Caveat, while I am a Dr. I’m not the medical kind… so please consult a real doctor before making any changes to your exercise levels etc.
When it comes to medical interventions we typically only want the minimum sufficient dose (as there are typically side effects associate with any drugs). But when it comes to exercise we often take things to an extreme; whereas a more limited but sufficiently intense set of activities may not just achieve the same goals (of fitness, strength etc) but actually have a better outcome.

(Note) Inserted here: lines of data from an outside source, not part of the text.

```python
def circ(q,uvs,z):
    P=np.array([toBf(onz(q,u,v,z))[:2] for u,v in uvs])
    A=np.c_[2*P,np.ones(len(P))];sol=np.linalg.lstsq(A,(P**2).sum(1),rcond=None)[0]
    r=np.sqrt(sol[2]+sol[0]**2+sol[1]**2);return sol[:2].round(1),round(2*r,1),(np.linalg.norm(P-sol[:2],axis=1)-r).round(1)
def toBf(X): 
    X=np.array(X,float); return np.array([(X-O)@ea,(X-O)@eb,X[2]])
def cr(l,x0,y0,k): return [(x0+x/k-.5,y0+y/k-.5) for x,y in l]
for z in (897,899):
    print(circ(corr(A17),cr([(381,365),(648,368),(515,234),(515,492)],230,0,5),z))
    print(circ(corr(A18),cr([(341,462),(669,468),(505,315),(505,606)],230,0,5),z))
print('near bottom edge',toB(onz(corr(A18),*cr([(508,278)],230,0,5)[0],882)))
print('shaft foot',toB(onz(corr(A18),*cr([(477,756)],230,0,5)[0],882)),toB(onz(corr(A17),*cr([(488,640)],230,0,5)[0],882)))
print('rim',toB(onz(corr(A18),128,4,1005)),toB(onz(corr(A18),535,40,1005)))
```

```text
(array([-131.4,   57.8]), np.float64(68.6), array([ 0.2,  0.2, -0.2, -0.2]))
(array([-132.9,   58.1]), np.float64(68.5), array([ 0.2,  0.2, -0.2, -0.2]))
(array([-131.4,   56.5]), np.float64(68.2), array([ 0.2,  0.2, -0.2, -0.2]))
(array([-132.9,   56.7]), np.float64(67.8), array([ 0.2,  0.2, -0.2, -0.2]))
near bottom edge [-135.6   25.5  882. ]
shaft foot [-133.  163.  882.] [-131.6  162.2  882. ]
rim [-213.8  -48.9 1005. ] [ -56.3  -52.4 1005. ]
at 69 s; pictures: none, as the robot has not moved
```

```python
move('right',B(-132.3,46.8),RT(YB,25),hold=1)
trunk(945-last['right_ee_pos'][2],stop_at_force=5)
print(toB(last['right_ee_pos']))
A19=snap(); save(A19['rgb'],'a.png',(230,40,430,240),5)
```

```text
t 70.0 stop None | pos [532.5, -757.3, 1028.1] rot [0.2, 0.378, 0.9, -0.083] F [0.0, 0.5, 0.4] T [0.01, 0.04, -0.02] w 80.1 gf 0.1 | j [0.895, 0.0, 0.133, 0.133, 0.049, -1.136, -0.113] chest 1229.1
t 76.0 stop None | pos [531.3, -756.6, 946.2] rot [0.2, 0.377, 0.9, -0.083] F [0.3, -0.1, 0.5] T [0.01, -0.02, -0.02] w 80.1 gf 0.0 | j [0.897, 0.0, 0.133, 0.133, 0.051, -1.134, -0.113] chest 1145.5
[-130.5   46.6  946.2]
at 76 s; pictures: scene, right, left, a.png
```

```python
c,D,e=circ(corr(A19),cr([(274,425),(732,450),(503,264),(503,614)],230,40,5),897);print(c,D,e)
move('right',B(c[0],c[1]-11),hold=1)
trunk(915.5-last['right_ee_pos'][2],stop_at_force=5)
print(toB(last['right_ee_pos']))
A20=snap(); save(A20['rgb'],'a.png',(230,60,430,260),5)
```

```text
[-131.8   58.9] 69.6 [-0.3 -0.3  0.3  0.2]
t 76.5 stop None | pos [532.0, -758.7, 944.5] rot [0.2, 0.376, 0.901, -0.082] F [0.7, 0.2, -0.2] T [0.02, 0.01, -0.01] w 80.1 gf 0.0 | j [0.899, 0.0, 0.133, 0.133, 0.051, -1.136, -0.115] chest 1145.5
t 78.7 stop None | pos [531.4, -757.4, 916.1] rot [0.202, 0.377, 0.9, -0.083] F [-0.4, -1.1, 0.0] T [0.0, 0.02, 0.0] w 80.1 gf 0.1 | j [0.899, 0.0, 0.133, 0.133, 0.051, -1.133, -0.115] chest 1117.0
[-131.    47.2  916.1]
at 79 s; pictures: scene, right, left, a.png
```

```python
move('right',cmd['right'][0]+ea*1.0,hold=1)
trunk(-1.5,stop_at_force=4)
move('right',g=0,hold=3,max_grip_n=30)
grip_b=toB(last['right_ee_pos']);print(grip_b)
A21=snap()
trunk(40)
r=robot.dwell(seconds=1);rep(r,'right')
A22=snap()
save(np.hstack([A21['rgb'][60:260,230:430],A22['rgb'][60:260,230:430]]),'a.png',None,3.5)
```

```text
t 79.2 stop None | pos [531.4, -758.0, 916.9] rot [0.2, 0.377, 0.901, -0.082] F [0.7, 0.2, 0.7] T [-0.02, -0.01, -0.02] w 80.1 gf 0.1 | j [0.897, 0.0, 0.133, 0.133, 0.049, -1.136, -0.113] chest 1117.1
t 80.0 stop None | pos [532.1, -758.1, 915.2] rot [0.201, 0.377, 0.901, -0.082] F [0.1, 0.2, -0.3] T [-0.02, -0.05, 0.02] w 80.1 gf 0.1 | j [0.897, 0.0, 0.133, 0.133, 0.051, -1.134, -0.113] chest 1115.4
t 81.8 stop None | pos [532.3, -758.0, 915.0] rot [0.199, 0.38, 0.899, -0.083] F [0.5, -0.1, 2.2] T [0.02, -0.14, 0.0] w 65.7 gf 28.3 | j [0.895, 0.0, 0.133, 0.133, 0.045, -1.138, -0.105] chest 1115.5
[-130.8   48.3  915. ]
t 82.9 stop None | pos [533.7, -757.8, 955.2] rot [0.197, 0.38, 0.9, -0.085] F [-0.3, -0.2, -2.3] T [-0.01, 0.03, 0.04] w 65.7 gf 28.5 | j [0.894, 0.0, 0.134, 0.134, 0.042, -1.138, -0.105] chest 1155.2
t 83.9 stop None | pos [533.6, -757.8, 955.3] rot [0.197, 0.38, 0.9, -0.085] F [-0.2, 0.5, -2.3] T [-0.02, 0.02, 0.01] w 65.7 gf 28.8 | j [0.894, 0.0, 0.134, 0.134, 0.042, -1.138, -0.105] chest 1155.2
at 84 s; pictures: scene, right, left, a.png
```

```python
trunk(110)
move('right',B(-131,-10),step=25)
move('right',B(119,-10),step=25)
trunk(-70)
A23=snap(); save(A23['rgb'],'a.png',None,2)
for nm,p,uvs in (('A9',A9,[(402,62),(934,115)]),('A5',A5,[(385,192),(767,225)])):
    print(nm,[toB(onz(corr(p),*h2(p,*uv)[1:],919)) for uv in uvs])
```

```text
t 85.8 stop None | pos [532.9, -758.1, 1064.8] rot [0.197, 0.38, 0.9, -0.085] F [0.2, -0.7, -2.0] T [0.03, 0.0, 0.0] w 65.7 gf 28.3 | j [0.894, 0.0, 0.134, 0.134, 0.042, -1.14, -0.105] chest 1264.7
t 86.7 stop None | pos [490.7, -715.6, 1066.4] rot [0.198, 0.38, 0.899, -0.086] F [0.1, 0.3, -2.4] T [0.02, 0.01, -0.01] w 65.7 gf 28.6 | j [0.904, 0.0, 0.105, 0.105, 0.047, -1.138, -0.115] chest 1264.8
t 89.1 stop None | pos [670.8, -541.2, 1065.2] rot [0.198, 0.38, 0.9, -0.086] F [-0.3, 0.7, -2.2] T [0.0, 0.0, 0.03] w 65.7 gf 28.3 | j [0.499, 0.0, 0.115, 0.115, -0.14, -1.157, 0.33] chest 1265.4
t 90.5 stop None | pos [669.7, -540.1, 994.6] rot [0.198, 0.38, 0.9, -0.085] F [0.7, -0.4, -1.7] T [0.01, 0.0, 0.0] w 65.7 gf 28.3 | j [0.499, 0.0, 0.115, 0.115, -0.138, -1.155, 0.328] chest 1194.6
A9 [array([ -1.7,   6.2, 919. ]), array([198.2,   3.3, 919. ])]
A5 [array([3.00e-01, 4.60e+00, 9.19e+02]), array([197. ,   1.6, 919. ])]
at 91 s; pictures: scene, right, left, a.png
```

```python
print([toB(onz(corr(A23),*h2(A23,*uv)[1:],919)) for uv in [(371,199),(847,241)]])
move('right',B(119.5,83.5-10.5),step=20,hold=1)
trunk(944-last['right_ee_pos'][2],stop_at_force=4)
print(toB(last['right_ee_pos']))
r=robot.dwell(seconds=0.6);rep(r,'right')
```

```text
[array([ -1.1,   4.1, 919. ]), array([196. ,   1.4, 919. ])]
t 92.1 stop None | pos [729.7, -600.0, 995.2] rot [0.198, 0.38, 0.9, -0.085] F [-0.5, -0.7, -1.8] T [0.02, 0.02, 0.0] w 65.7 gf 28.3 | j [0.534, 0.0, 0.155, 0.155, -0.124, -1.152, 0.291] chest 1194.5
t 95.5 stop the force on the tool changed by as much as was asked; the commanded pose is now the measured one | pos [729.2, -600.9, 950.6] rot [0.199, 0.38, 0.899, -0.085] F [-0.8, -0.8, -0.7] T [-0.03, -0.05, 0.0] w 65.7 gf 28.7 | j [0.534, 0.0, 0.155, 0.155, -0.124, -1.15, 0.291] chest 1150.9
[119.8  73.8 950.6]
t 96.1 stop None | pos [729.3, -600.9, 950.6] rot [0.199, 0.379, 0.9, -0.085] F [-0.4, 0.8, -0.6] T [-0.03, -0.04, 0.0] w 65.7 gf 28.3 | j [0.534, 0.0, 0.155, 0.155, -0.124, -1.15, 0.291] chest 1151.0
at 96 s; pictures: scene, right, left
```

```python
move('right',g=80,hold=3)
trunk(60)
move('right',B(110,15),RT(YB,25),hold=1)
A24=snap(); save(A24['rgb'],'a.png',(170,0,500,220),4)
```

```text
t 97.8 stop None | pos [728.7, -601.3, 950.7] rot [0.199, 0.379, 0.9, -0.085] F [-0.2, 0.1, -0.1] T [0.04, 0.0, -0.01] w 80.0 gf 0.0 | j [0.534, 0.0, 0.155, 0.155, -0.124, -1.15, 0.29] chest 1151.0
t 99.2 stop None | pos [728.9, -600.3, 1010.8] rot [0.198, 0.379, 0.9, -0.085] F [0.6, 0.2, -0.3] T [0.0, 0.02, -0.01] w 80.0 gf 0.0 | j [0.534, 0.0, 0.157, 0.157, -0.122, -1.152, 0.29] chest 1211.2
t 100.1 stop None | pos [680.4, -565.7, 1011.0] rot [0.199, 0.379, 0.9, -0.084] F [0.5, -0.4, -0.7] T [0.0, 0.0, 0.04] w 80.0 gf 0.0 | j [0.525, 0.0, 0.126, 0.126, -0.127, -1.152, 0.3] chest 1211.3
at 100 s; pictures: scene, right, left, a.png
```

The particular activities will have to be tailored to suit yourself. I do a combination of yoga and martial arts conditioning exercises (which don’t require equipment), cardio (on a cross training machine) and the nearly always unrealised aspiration to do a little weight training with a set of fairly challenging, for me, dumbells. Here are a few general ideas:
- Try to build it into your regular life and not depend on fancy equipment, pleasant weather or your own early morning enthusiasm. Something which can be done at home (or at least on the way to or from work or similar) is a lot more likely to be sustainable.
- Set an easy minimum (see the section about this!)
- If you are getting injured repeatedly (and this seems to happen to lots of regular gym goers, weights people and cross fitters) you are probably doing something wrong.
- Focus on strength and balance. You will probably get fitness and flexibility indirectly, and perhaps more effectively than if you were to focus on these.